Critics of Dechert’s lovey-dovey e-mails are concerned Shi Rong is or might be a spy, and was using her ‘friendship’ with him to manipulate him into sharing Canadian government secrets with her. But the Chinese government claims the Dechert “affair” is a private matter and it’s “irresponsible” for the press to imply Beijing had any hand in it (Globe and Mail, Sept. 14, 2011). This 'private matter' was made public after Shi Rong's husband apparently hacked her e-mail and found Dechert's letters to his wife. 
Dechert's actions allow him to join the pantheon of middle-aged male politicians who’ve demonstrated suspect personal behavior--through electronic communication or otherwise--on the job.
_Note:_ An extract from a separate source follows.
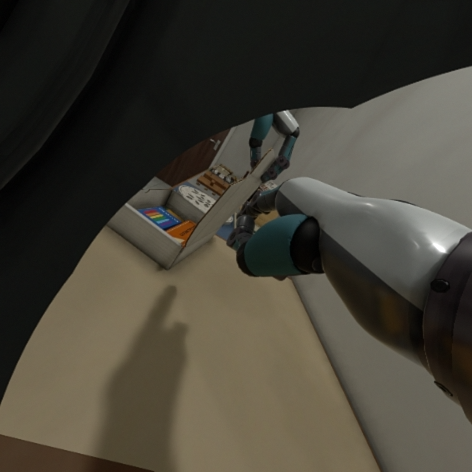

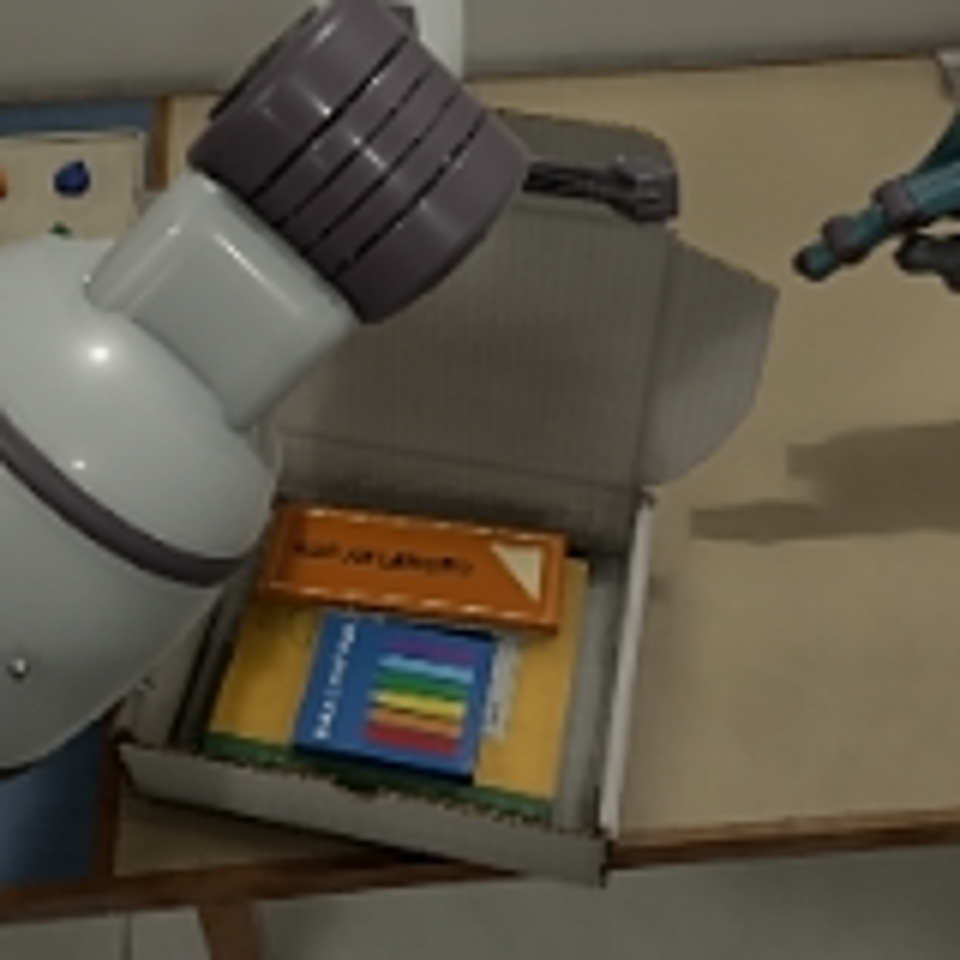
Almost all of the male politicians who're known to have carried on these kinds of indiscretions, in recent memory, have been in the United States; the list is too long to include here. Dechert now has the dubious distinction of putting Canada on the map in this regard--but there also could be more politicians in Canada whose indiscretions haven't yet been made public. At least Dechert admitted sending the e-mails to Shi Rong, unlike most of these politicians who typically deny and try to lie their way out of the mess they helped create.
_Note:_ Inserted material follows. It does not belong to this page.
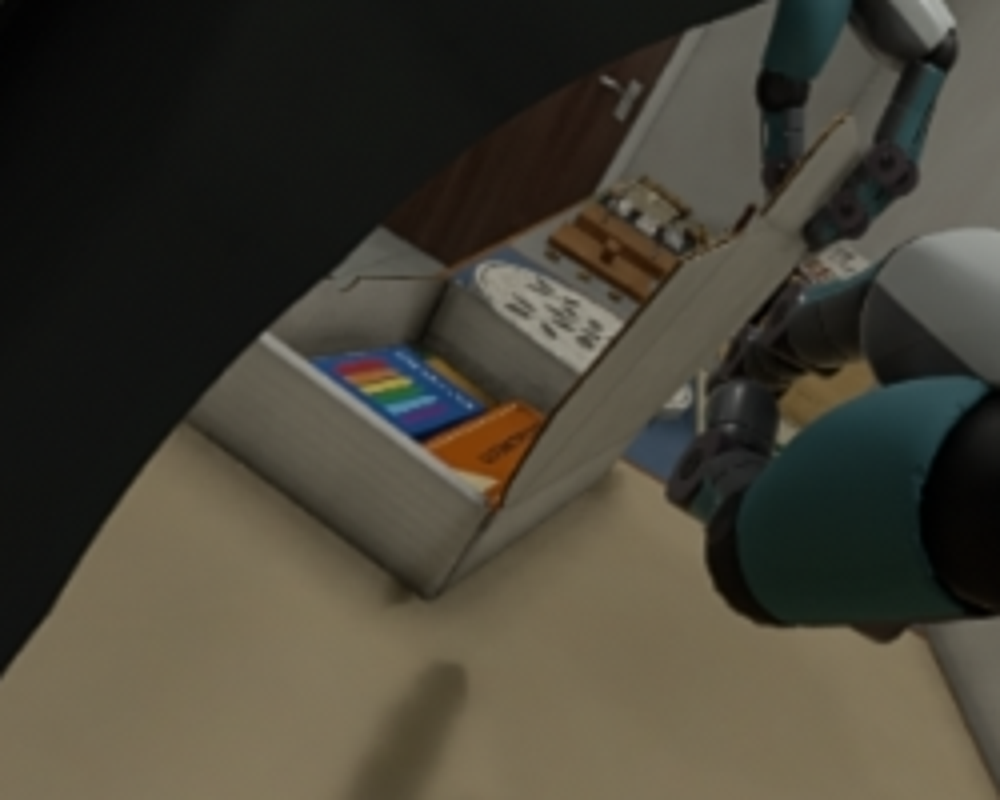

In fairness to Dechert, at first glance the published transcripts of his e-mails to Shi Rong seem more embarrassing to him and potentially hurtful to his family, than harmful to Canada’s federal government and national security. He’s suggested the e-mails are harmless notes to a “friend” he met “while doing Chinese-language media communications. These e-mails are flirtatious, but the friendship remained innocent and simply that – a friendship. I apologize for any harm caused to anyone by this situation.” (Globe and Mail, Sept. 9, 2011).
Yet, Dechert’s e-mails to Shi Rong suggest a closer relationship than just a harmless flirtation. Or, perhaps his cooing was one-sided and the result of his overactive imagination; wishful thinking, more than anything else. Regardless, published reports say an e-mail sent to her from Dechert’s parliamentary office account on April 17, 2010 states: “You are so beautiful. I really like the picture of you by the water with your cheeks puffed. That look is so cute, I love it when you do that. Now, I miss you even more.” The e-mail was signed, Bob Dechert, MP. The sender account named was decheB9@parl.gc.ca and the recipient was shirong2011@gmail.com, which Ms. Shi has used as an e-mail account (Globe and Mail, Sept. 9, 2011).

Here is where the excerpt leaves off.